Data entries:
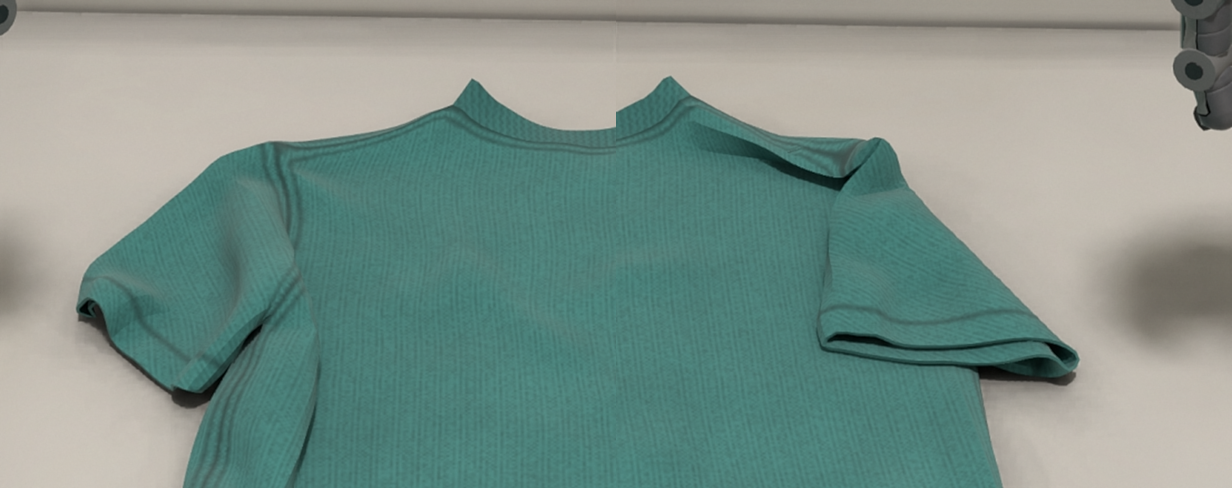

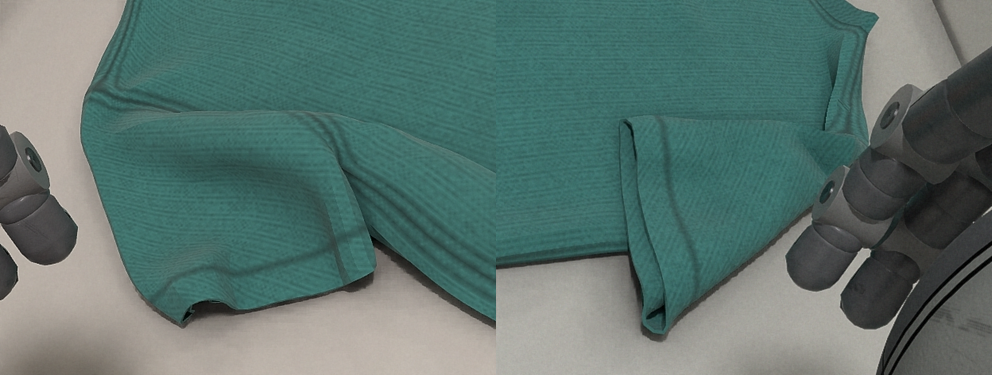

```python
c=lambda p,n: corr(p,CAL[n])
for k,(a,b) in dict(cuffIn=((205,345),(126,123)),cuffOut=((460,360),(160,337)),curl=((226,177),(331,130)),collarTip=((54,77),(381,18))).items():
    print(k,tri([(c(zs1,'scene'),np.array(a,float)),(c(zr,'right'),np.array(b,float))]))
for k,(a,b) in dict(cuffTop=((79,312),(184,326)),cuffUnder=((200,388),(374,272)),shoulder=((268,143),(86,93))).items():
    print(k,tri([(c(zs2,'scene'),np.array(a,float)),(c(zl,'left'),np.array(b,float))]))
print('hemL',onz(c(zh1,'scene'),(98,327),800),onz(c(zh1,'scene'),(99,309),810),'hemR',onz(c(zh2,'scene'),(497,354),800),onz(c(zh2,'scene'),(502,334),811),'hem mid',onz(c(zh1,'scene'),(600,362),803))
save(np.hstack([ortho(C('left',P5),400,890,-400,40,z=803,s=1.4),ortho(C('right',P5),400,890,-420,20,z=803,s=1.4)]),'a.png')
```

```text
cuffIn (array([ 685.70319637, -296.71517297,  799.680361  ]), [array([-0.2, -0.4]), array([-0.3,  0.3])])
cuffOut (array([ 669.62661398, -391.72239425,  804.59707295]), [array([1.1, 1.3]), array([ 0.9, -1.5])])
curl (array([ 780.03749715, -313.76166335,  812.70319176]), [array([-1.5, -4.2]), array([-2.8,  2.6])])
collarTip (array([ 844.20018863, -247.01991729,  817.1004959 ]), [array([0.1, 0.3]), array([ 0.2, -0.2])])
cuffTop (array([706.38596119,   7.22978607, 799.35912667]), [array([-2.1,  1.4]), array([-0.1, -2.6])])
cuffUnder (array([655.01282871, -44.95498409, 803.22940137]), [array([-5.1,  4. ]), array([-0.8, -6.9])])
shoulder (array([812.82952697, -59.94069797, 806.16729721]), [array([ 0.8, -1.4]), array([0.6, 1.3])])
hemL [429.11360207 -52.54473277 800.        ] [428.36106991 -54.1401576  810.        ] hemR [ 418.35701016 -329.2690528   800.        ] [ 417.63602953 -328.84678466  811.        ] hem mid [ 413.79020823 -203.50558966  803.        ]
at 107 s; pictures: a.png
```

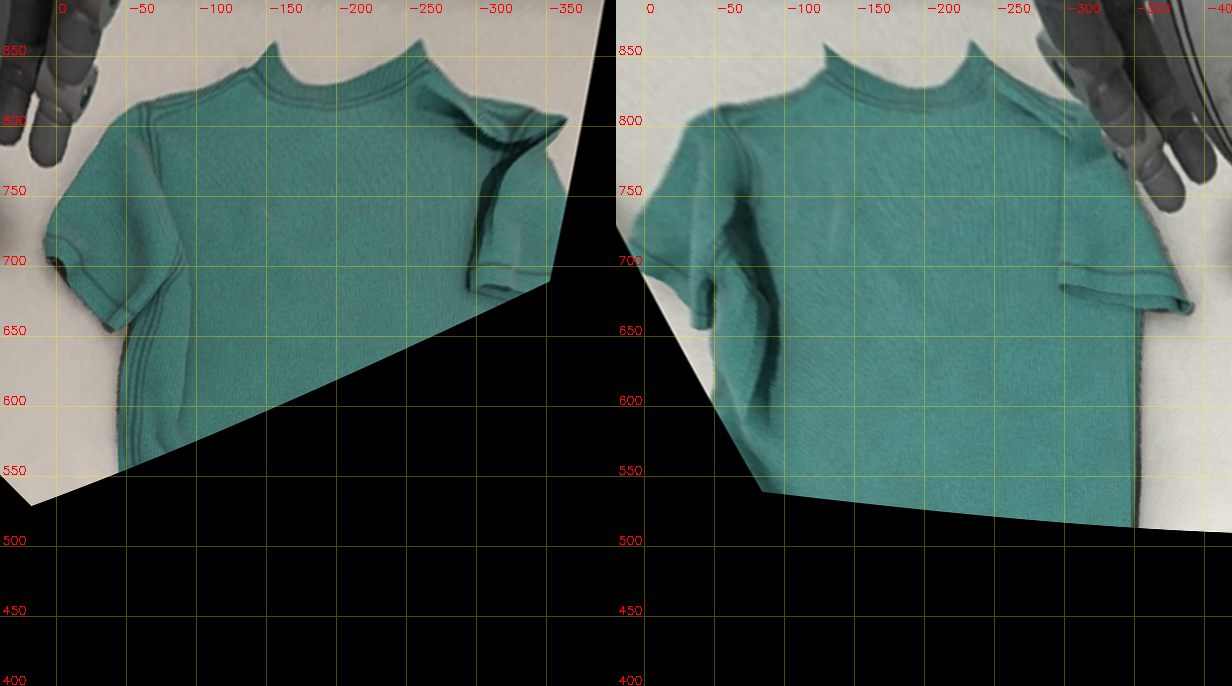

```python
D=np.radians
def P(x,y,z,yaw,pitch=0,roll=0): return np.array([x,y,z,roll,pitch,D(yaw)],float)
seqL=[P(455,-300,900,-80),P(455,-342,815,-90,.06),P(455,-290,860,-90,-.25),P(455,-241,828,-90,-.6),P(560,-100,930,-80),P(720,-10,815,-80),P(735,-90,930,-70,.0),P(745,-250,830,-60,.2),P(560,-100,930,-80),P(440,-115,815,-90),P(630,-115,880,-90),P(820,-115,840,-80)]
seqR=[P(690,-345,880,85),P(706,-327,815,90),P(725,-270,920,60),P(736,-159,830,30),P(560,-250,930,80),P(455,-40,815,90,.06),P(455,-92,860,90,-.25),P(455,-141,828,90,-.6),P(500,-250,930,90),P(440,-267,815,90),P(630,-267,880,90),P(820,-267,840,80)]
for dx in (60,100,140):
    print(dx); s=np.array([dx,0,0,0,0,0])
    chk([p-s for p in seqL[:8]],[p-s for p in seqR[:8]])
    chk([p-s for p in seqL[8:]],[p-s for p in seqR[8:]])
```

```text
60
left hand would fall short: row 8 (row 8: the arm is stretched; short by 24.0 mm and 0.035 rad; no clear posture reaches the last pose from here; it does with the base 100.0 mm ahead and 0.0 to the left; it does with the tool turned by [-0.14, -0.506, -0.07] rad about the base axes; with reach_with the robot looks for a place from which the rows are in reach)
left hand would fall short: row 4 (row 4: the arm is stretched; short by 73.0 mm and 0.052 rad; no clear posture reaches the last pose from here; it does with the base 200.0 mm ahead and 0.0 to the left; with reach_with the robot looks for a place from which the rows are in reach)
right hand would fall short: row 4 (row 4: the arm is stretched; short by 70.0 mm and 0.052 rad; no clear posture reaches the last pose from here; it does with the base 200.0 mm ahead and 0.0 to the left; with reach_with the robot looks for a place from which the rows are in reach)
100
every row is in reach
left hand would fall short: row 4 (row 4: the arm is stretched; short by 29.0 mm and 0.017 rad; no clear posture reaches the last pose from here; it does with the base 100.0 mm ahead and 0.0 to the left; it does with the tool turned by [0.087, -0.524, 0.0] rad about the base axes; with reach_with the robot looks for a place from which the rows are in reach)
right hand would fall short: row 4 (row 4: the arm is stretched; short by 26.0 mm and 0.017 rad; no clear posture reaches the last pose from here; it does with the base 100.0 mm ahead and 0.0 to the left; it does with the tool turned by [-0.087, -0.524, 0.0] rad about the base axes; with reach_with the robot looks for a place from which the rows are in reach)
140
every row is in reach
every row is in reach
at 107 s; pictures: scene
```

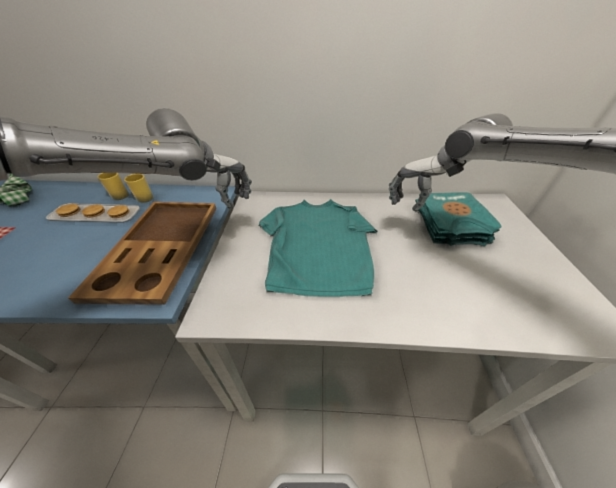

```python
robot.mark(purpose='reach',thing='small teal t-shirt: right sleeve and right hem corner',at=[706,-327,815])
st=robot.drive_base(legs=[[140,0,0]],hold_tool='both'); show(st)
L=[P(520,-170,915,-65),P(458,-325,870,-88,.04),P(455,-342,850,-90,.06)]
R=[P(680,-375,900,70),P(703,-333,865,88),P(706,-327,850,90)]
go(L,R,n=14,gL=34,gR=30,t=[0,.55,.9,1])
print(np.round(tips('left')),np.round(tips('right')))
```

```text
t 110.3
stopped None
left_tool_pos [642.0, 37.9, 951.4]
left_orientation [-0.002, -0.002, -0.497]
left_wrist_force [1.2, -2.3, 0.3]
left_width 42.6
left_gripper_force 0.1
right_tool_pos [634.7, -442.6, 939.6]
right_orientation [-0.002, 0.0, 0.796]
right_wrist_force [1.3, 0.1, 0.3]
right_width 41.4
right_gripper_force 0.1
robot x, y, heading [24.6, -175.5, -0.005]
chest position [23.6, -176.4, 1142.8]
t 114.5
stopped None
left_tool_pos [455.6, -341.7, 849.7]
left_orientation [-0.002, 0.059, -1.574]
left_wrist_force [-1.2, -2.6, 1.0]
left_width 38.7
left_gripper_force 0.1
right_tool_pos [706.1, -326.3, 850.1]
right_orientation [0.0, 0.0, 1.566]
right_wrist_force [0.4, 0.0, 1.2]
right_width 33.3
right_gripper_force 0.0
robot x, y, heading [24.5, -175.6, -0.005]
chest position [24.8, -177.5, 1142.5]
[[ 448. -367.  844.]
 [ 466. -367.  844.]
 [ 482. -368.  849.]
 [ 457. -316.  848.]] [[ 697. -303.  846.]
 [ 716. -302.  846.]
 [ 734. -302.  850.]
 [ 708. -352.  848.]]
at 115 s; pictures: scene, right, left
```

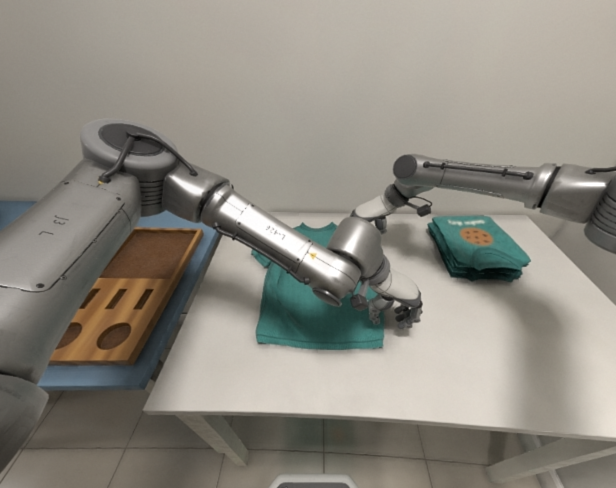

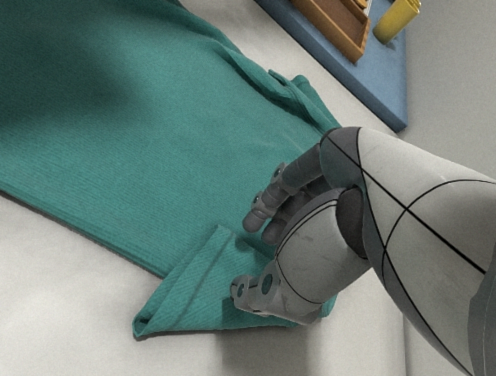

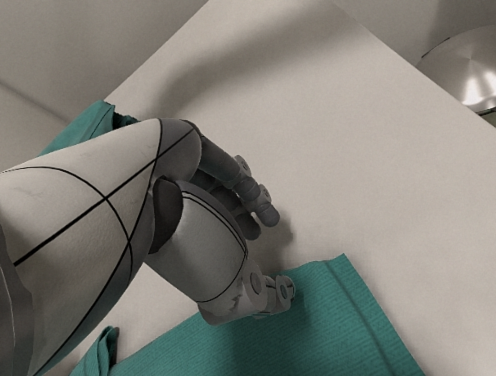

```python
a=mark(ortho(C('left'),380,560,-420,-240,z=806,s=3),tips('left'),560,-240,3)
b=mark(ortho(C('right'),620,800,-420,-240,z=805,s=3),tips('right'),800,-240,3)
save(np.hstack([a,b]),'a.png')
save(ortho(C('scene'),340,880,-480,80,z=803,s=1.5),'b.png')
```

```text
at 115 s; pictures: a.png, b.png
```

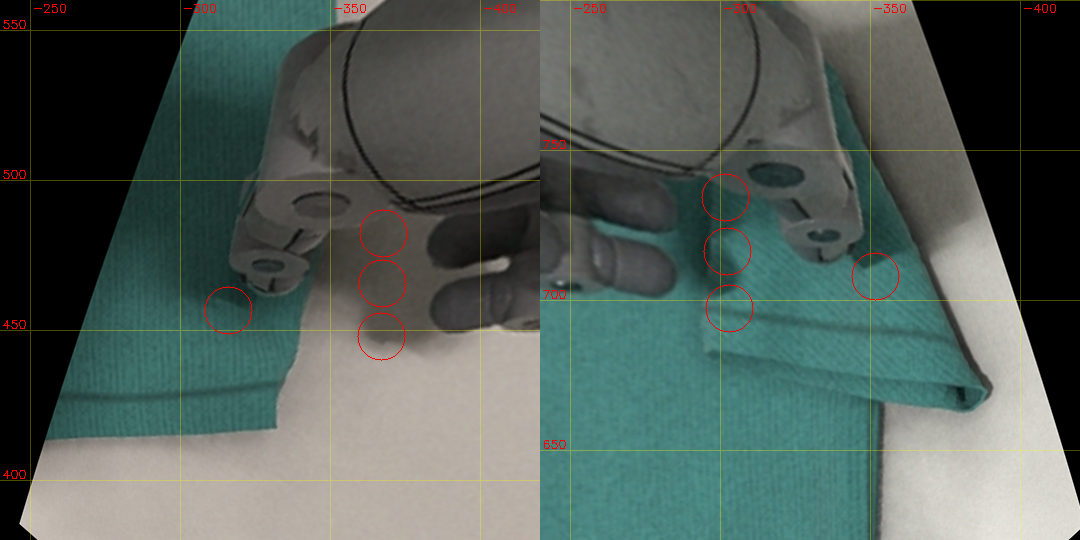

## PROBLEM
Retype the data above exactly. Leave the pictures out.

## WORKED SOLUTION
```python
c=lambda p,n: corr(p,CAL[n])
for k,(a,b) in dict(cuffIn=((205,345),(126,123)),cuffOut=((460,360),(160,337)),curl=((226,177),(331,130)),collarTip=((54,77),(381,18))).items():
    print(k,tri([(c(zs1,'scene'),np.array(a,float)),(c(zr,'right'),np.array(b,float))]))
for k,(a,b) in dict(cuffTop=((79,312),(184,326)),cuffUnder=((200,388),(374,272)),shoulder=((268,143),(86,93))).items():
    print(k,tri([(c(zs2,'scene'),np.array(a,float)),(c(zl,'left'),np.array(b,float))]))
print('hemL',onz(c(zh1,'scene'),(98,327),800),onz(c(zh1,'scene'),(99,309),810),'hemR',onz(c(zh2,'scene'),(497,354),800),onz(c(zh2,'scene'),(502,334),811),'hem mid',onz(c(zh1,'scene'),(600,362),803))
save(np.hstack([ortho(C('left',P5),400,890,-400,40,z=803,s=1.4),ortho(C('right',P5),400,890,-420,20,z=803,s=1.4)]),'a.png')
```

```text
cuffIn (array([ 685.70319637, -296.71517297,  799.680361  ]), [array([-0.2, -0.4]), array([-0.3,  0.3])])
cuffOut (array([ 669.62661398, -391.72239425,  804.59707295]), [array([1.1, 1.3]), array([ 0.9, -1.5])])
curl (array([ 780.03749715, -313.76166335,  812.70319176]), [array([-1.5, -4.2]), array([-2.8,  2.6])])
collarTip (array([ 844.20018863, -247.01991729,  817.1004959 ]), [array([0.1, 0.3]), array([ 0.2, -0.2])])
cuffTop (array([706.38596119,   7.22978607, 799.35912667]), [array([-2.1,  1.4]), array([-0.1, -2.6])])
cuffUnder (array([655.01282871, -44.95498409, 803.22940137]), [array([-5.1,  4. ]), array([-0.8, -6.9])])
shoulder (array([812.82952697, -59.94069797, 806.16729721]), [array([ 0.8, -1.4]), array([0.6, 1.3])])
hemL [429.11360207 -52.54473277 800.        ] [428.36106991 -54.1401576  810.        ] hemR [ 418.35701016 -329.2690528   800.        ] [ 417.63602953 -328.84678466  811.        ] hem mid [ 413.79020823 -203.50558966  803.        ]
at 107 s; pictures: a.png
```


```python
D=np.radians
def P(x,y,z,yaw,pitch=0,roll=0): return np.array([x,y,z,roll,pitch,D(yaw)],float)
seqL=[P(455,-300,900,-80),P(455,-342,815,-90,.06),P(455,-290,860,-90,-.25),P(455,-241,828,-90,-.6),P(560,-100,930,-80),P(720,-10,815,-80),P(735,-90,930,-70,.0),P(745,-250,830,-60,.2),P(560,-100,930,-80),P(440,-115,815,-90),P(630,-115,880,-90),P(820,-115,840,-80)]
seqR=[P(690,-345,880,85),P(706,-327,815,90),P(725,-270,920,60),P(736,-159,830,30),P(560,-250,930,80),P(455,-40,815,90,.06),P(455,-92,860,90,-.25),P(455,-141,828,90,-.6),P(500,-250,930,90),P(440,-267,815,90),P(630,-267,880,90),P(820,-267,840,80)]
for dx in (60,100,140):
    print(dx); s=np.array([dx,0,0,0,0,0])
    chk([p-s for p in seqL[:8]],[p-s for p in seqR[:8]])
    chk([p-s for p in seqL[8:]],[p-s for p in seqR[8:]])
```

```text
60
left hand would fall short: row 8 (row 8: the arm is stretched; short by 24.0 mm and 0.035 rad; no clear posture reaches the last pose from here; it does with the base 100.0 mm ahead and 0.0 to the left; it does with the tool turned by [-0.14, -0.506, -0.07] rad about the base axes; with reach_with the robot looks for a place from which the rows are in reach)
left hand would fall short: row 4 (row 4: the arm is stretched; short by 73.0 mm and 0.052 rad; no clear posture reaches the last pose from here; it does with the base 200.0 mm ahead and 0.0 to the left; with reach_with the robot looks for a place from which the rows are in reach)
right hand would fall short: row 4 (row 4: the arm is stretched; short by 70.0 mm and 0.052 rad; no clear posture reaches the last pose from here; it does with the base 200.0 mm ahead and 0.0 to the left; with reach_with the robot looks for a place from which the rows are in reach)
100
every row is in reach
left hand would fall short: row 4 (row 4: the arm is stretched; short by 29.0 mm and 0.017 rad; no clear posture reaches the last pose from here; it does with the base 100.0 mm ahead and 0.0 to the left; it does with the tool turned by [0.087, -0.524, 0.0] rad about the base axes; with reach_with the robot looks for a place from which the rows are in reach)
right hand would fall short: row 4 (row 4: the arm is stretched; short by 26.0 mm and 0.017 rad; no clear posture reaches the last pose from here; it does with the base 100.0 mm ahead and 0.0 to the left; it does with the tool turned by [-0.087, -0.524, 0.0] rad about the base axes; with reach_with the robot looks for a place from which the rows are in reach)
140
every row is in reach
every row is in reach
at 107 s; pictures: scene
```


```python
robot.mark(purpose='reach',thing='small teal t-shirt: right sleeve and right hem corner',at=[706,-327,815])
st=robot.drive_base(legs=[[140,0,0]],hold_tool='both'); show(st)
L=[P(520,-170,915,-65),P(458,-325,870,-88,.04),P(455,-342,850,-90,.06)]
R=[P(680,-375,900,70),P(703,-333,865,88),P(706,-327,850,90)]
go(L,R,n=14,gL=34,gR=30,t=[0,.55,.9,1])
print(np.round(tips('left')),np.round(tips('right')))
```

```text
t 110.3
stopped None
left_tool_pos [642.0, 37.9, 951.4]
left_orientation [-0.002, -0.002, -0.497]
left_wrist_force [1.2, -2.3, 0.3]
left_width 42.6
left_gripper_force 0.1
right_tool_pos [634.7, -442.6, 939.6]
right_orientation [-0.002, 0.0, 0.796]
right_wrist_force [1.3, 0.1, 0.3]
right_width 41.4
right_gripper_force 0.1
robot x, y, heading [24.6, -175.5, -0.005]
chest position [23.6, -176.4, 1142.8]
t 114.5
stopped None
left_tool_pos [455.6, -341.7, 849.7]
left_orientation [-0.002, 0.059, -1.574]
left_wrist_force [-1.2, -2.6, 1.0]
left_width 38.7
left_gripper_force 0.1
right_tool_pos [706.1, -326.3, 850.1]
right_orientation [0.0, 0.0, 1.566]
right_wrist_force [0.4, 0.0, 1.2]
right_width 33.3
right_gripper_force 0.0
robot x, y, heading [24.5, -175.6, -0.005]
chest position [24.8, -177.5, 1142.5]
[[ 448. -367.  844.]
 [ 466. -367.  844.]
 [ 482. -368.  849.]
 [ 457. -316.  848.]] [[ 697. -303.  846.]
 [ 716. -302.  846.]
 [ 734. -302.  850.]
 [ 708. -352.  848.]]
at 115 s; pictures: scene, right, left
```




```python
a=mark(ortho(C('left'),380,560,-420,-240,z=806,s=3),tips('left'),560,-240,3)
b=mark(ortho(C('right'),620,800,-420,-240,z=805,s=3),tips('right'),800,-240,3)
save(np.hstack([a,b]),'a.png')
save(ortho(C('scene'),340,880,-480,80,z=803,s=1.5),'b.png')
```

```text
at 115 s; pictures: a.png, b.png
```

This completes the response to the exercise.